Survival time after marked reduction in oral intake in terminally ill noncancer patients: A retrospective study

Takahiro Hosoi 1,2,, Sachiko Ozone 1, Jun Hamano 3
PMCID: PMC7060293  PMID: 32161695

Abstract

Background

The prediction of short‐term survival is important for noncancer patients and their families. Although a markedly reduced oral intake by cancer patients suggests a poor prognosis, the survival times of noncancer patients after its onset remain unclear. We herein investigated the time from a marked reduction in oral intake to death in noncancer patients as well as factors associated with their subsequent survival.

Methods

We conducted a retrospective medical record review of noncancer patients who died in our hospital between April 2017 and April 2018. We recorded the day when oral intake markedly decreased and the date of death.

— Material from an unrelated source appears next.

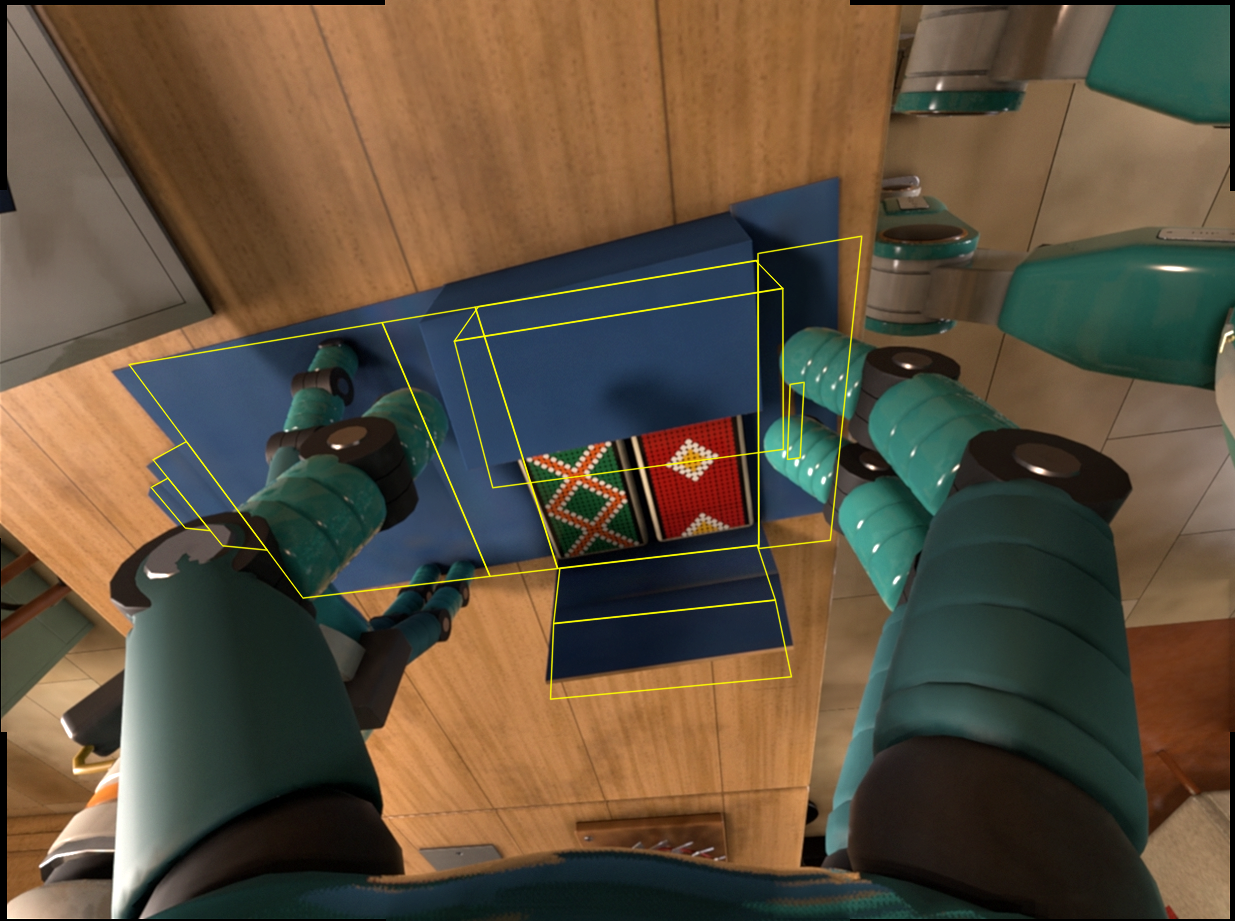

We extracted data on age, gender, the Charlson Comorbidities Index, mean daily fluid volume, laboratory test results, and vital signs converted to the Shock Index (SI). We used Cox's proportional hazards models to assess relationships between these factors and survival times after the onset of a markedly reduced oral intake.

Results

We analyzed data from 44 noncancer patients. The median time from the onset of a markedly reduced oral intake to death was 16.5 days. Based on Cox's proportional hazards models, only SI ≧ 1.0 at the onset of a markedly reduced oral intake correlated with survival times (hazard ratio: 5.89, 95% confidence interval (CI): 1.71‐20.1, P = .005).

Conclusion

Noncancer patients died a median of 16.5 days after the onset of a markedly reduced oral intake, and SI ≧1.0 correlated with subsequent survival times. These results will provide novel insights into the prognosis of noncancer patients at the end of life.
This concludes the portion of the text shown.